The x-intercept of a linear equation is the point where the graph of the equation crosses the x-axis. At this point, the value of y is always zero. In simple terms, it represents the value of x when y equals zero. For example, in our exercise, the x-intercept is given as (-5,0). This means that when y = 0, the corresponding value of x is -5. Understanding this concept is crucial, as it provides one of the points needed to describe the line on a graph. Knowing the x-intercept helps in sketching the graph and establishing the characteristics of the linear equation.

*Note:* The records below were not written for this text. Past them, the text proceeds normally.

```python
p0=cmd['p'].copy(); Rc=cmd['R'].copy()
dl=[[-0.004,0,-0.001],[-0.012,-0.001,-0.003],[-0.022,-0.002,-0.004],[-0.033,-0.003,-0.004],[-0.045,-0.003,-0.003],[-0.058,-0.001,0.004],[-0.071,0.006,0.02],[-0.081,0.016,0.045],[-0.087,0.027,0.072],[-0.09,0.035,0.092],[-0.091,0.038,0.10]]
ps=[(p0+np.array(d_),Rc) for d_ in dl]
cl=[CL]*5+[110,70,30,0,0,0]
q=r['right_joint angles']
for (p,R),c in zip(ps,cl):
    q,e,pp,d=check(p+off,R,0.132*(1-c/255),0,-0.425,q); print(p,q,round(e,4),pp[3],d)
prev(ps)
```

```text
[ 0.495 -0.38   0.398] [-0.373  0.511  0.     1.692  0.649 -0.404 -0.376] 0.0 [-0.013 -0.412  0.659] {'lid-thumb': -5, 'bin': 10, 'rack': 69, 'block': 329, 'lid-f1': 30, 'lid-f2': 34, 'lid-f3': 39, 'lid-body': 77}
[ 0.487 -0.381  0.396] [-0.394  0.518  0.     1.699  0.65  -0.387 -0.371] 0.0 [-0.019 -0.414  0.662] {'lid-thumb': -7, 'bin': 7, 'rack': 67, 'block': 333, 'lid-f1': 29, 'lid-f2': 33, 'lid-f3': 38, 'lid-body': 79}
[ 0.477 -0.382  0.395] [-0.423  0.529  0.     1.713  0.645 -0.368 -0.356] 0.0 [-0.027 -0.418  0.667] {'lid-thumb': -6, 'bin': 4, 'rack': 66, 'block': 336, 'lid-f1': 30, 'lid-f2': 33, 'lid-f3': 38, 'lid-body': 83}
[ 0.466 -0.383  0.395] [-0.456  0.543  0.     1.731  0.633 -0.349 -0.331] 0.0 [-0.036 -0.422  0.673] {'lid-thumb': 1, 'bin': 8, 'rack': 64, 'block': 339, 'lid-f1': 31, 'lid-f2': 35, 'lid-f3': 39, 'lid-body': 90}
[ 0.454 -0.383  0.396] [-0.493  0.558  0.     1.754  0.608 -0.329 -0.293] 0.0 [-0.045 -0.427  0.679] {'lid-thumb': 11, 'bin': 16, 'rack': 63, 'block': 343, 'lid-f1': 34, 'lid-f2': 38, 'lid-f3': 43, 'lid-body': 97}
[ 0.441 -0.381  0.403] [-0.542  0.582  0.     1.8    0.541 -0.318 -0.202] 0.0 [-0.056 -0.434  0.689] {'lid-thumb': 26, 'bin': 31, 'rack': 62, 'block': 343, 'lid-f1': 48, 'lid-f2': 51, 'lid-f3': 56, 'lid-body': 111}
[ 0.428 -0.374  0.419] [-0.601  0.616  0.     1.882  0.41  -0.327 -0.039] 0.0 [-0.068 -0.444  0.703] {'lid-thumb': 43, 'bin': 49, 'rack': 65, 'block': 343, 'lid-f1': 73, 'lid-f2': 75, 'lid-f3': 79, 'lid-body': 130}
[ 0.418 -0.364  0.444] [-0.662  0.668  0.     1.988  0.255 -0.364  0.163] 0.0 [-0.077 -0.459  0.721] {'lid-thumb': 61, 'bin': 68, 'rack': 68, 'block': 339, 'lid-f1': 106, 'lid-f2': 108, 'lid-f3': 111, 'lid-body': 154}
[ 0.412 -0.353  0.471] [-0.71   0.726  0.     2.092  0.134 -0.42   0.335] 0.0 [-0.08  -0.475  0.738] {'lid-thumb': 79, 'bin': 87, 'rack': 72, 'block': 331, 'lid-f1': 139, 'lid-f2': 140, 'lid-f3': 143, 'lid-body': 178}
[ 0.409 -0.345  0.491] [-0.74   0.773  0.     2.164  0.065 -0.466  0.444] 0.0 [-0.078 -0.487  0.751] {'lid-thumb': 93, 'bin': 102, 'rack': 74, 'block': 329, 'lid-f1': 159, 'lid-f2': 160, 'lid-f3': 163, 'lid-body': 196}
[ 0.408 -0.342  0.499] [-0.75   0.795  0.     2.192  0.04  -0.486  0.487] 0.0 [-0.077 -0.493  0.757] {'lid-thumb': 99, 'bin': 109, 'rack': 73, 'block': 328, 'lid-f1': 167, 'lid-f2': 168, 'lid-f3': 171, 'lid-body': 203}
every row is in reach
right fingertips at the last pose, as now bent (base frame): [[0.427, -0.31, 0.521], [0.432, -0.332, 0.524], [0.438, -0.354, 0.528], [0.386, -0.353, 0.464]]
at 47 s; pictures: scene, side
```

The y-intercept of a linear equation is where the graph intersects the y-axis. At this point, the value of x is zero. Essentially, it tells us the y-value when x equals zero. For the linear equation in our problem, the y-intercept is (0,4). This indicates that w hen x is 0, the y-value is 4, meaning the line touches the y-axis at point 4. Recognizing the y-intercept is important as it often serves as the starting point when graphing a line, and is directly used when writing the equation of the line in slope-intercept form.

The slope-intercept form of a linear equation is written as \( y = mx + b \), where \( m \) represents the slope of the line, and \( b \) is the y-intercept. This form is very straightforward and efficient for graphing. In this format, you can easily see both where the line will cross the y-axis (the y-intercept) and how steep the line will be (the slope). Our example equation from the exercise becomes \( y = \frac{4}{5}x + 4 \), where 4 is the y-intercept and \( \frac{4}{5} \) is the slope. This form helps quickly identify the line's characteristics without plotting points one by one.

The slope of a line indicates how steep the line is and the direction in which it moves. You can calculate the slope using the formula \( m = \frac{y_2 - y_1}{x_2 - x_1} \). It is essentially the 'rise over run' between two points on a line. In this exercise, the two points (-5,0) and (0,4) are the x-intercept and y-intercept, respectively. Plugging these points into the formula gives \( m = \frac{4 - 0}{0 - (-5)} = \frac{4}{5} \). Thus, the slope of the line is \( \frac{4}{5} \), signifying it rises 4 units for every 5 units it runs. Understanding slope calculations is vital for determining how to draw the line accurately and construct its equation.